Прошло детство, прошли школьные годы, карандаши и кисти завладели мной окончательно, и с девятнадцатого года тема живописи зазвучала в моем контрапункте как иерихонская труба. Казалось, ничто не могло ее заглушить, и случайно возникшее воспоминание о Би-ба-бо прозвучало рядышком, как комариный писк, без всякой претензии на какое-либо самостоятельное место.

В этом и была основная хитрость Би-ба-бо. Если бы он заявил хотя бы минимальные претензии, я бы откинул воспоминания о нем как глупость и ерунду. Откуда было взять время на постороннее увлечение, если и без этого дел было полно?

Весь день уходил на живопись и рисунок, кусочки вечера – на университет со всякими «субстанциями», «вещью в себе» и «силлогизмами», а в промежутках надо было еще зарабатывать, преподавать рисование и перспективу, рисовать плакаты, делать макеты, составлять диаграммы для музеев.

Но чертить столбики различной величины, изображающие число членов профессионального союза деревообделочников или кривую рождаемости для музея охраны материнства и младенчества, в конце концов скучно.

Вот я и вспомнил о веселом Би-ба-бо моего детства и предложил моим товарищам по Вхутемасу Марусе Артюховой и Тане Мартыновой попробовать делать таких смешных кукол на продажу.

Игрушек в то время было мало. Детям очень они нужны, и наверняка у нас их купят. Просто даже знакомые разберут. Сделать головки в конце концов не так уж трудно, а платьица можно сшить из тряпок. Материала на них идет немного, разноцветные остатки в каждой семье найдутся.

Артюхова сделала двух маленьких старушек, Мартынова – «фиолетовую даму» в рыжем парике, а я – негритенка. Когда мы притащили кукол в мастерскую, поднялось веселье. Артюховские старушки очень смешно крестились. «Фиолетовая дама» гордо ходила с сумочкой, а негр копался в этюднике, нюхал краски, выглядывал из-за подрамника и, пугаясь, прятался.
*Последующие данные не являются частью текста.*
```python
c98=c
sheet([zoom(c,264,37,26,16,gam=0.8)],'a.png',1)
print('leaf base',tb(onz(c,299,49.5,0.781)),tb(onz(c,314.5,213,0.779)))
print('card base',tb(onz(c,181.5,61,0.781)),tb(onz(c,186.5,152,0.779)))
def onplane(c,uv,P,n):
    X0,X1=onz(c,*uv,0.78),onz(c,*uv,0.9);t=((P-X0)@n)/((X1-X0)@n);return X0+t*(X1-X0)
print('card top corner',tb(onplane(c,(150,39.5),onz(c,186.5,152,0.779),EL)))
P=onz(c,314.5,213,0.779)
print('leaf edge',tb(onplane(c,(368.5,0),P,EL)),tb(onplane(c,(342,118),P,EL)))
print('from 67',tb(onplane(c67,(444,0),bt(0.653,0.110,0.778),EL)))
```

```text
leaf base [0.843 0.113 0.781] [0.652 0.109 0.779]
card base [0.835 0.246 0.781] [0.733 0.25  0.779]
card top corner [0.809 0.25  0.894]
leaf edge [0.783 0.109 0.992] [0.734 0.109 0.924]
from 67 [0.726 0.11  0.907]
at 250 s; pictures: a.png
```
Кукол наших мы так никому и не продали. То ли покупателей не нашли, то ли мы торговать не умели. А скорее всего, потому, что с такими веселыми куклами было жалко расставаться. Делать же других не стоило, времени на их изготовление в конце концов уходило уйма. Если уж говорить про заработок, так раскрашивать диаграммы все-таки легче.

Голова моего негритенка была сделана из черного чулка, а курчавые волосы – из остатков каракулевого воротника. Белые глаза, вертикальные и вытаращенные, как у Би-ба-бо. Черные зрачки из блестящих пуговиц от детских башмаков. Халатик клетчатый – из старой кофточки.

Так же как когда-то в детстве Би-ба-бо, негр мой поместился в кармане полушубка, только этот полушубок был уже не синий суконный, а нагольный «романовский», выданный мне как преподавателю военных курсов. Так же как Би-ба-бо, негр вылезал из полушубка, чтобы смешить людей на улице, спрашивая, как пройти в Кривоколенный переулок.